A fith-order Runge-Kutta in the interaction picture method for simulating the nonlinear Schrödinger equation

The nonlinear Schrödinger equation (NLSE) is a version of the well known Schrödinger Equation that describes complex wave forms in a nonlinear medium. One of the most important applications of this equation is in fibre optics, where data is transferred using light pulses through optical fibres. During pulse propagation, the optical pulse interacts with dispersive and nonlinear properties of the fibre which makes it a good example of a nonlinear medium. Therefore the waveform of the pulse of light that travels through the fibre can be modelled using the NLSE. However, analytical solutions to explain light-pulse propagation exist for only a few specific cases such as solitons for specific ratios of dispersive and nonlinear properties of the fiber. If the conditions were to change even slightly, one would not be able to solve the NLSE analytically.

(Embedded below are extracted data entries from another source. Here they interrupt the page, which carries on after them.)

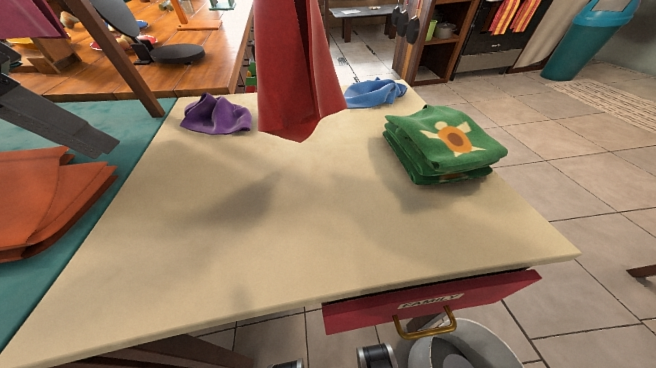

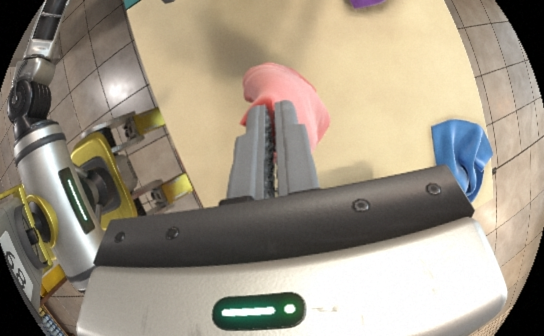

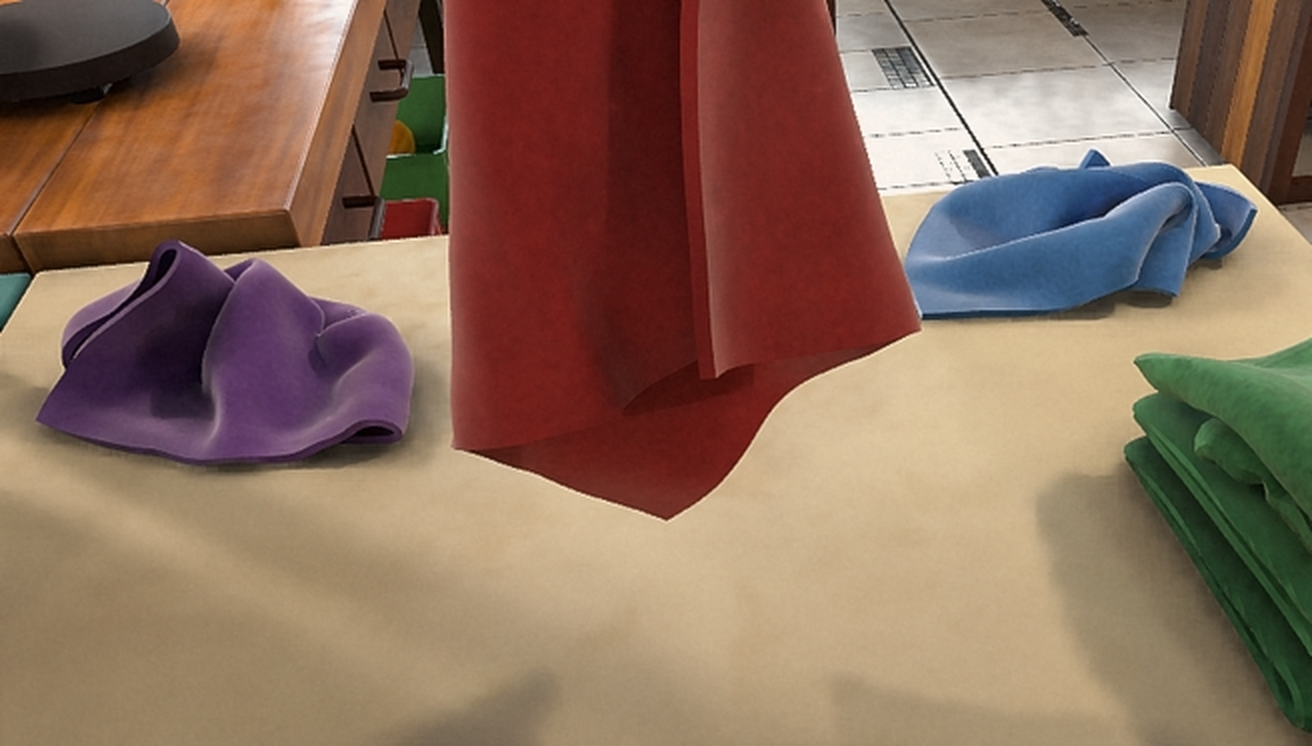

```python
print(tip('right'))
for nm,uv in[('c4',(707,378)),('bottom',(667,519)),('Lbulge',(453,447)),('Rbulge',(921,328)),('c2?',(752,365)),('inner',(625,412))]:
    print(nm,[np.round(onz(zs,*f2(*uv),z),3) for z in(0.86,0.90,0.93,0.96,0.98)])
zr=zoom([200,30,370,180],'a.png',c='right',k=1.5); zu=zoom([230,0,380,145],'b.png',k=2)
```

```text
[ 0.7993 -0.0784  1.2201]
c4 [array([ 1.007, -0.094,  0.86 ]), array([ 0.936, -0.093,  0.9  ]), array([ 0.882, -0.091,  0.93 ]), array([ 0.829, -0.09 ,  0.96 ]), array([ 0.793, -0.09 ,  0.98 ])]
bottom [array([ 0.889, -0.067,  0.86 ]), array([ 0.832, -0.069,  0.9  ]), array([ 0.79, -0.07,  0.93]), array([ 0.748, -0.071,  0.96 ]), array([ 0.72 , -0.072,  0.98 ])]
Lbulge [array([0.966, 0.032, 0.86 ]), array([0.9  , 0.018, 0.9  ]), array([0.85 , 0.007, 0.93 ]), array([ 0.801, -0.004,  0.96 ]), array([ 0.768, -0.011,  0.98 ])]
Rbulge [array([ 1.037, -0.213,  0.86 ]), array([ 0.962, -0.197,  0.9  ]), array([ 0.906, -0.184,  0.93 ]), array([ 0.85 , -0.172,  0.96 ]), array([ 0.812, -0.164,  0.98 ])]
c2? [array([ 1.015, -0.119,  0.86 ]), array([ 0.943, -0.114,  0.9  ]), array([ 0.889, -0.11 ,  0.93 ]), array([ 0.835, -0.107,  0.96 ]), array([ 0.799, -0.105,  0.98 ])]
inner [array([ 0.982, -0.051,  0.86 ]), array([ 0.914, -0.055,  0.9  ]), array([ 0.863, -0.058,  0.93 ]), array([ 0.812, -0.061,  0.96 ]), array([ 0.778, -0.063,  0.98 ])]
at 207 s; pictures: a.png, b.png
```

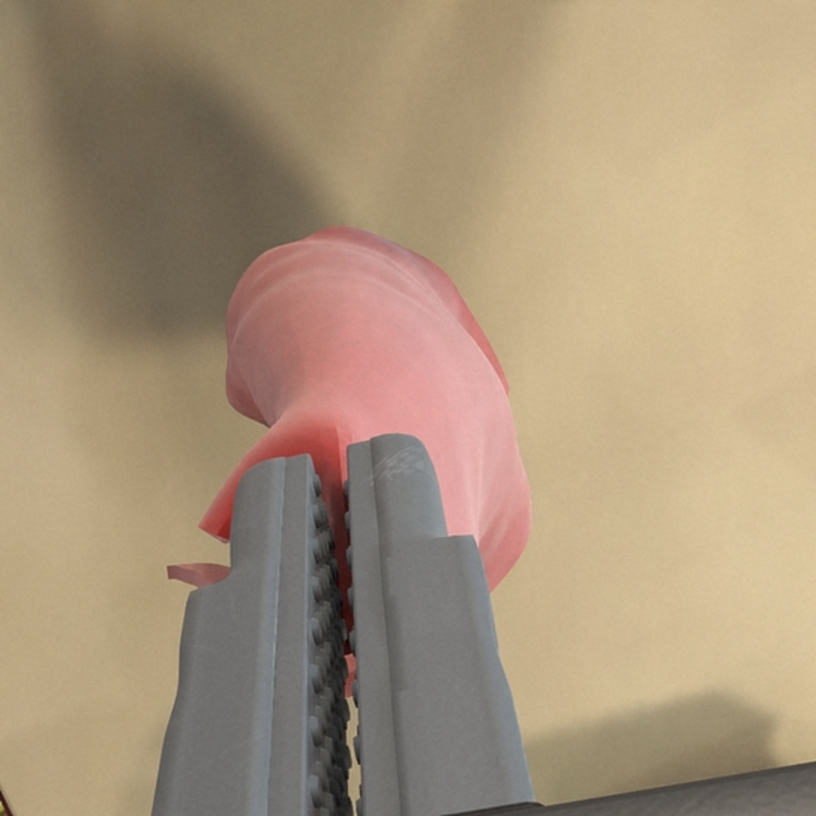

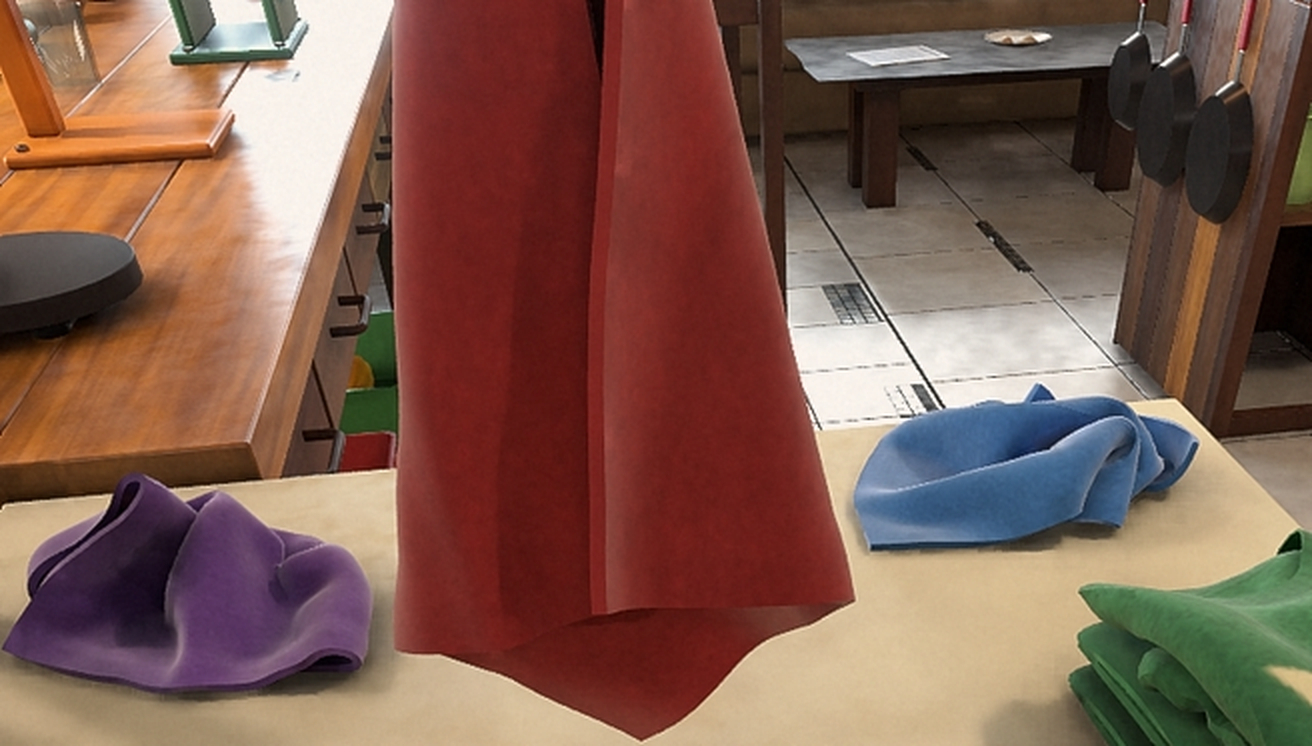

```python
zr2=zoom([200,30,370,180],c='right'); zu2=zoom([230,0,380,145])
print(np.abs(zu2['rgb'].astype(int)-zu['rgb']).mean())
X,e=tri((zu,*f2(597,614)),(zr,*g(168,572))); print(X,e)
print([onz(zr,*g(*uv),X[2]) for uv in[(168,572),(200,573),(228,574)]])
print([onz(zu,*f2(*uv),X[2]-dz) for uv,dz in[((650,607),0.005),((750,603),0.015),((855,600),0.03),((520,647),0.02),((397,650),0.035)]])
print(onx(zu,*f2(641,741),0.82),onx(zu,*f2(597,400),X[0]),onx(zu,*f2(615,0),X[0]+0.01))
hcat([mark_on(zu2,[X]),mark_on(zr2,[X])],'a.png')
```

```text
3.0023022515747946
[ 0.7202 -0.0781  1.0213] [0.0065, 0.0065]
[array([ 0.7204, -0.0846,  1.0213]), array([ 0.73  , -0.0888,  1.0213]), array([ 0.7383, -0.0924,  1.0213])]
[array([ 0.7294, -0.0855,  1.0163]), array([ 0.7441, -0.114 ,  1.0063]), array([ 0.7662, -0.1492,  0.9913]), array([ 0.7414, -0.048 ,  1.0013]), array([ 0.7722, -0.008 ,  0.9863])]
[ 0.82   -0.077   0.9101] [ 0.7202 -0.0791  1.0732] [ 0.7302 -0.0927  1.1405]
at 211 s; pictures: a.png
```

Since the optical fibre has a number of higher-order linear and nonlinear properties such as higher-order dispersion, pulse self-steepening and Raman effects, an analytic solution does not exist to explain pulse dynamics when one includes these effects with the NLSE. In this case, the equation needs to be modified to include additional terms related to the above effects. This new equation is called the perturbed nonlinear Schrödinger equation. To solve the NLSE, the most well known method of solving it is the split-step Fourier method. Using this method allows a method known as the fourth order Runge-Kutta in the interaction picture can be used to solve the NLSE efficiently. However in this project, A higher order Runge-Kutta method called the Dormand-Prince method has been implemented in the interaction picture, and it proves to be even more efficient than the fourth order Runge-Kutta method.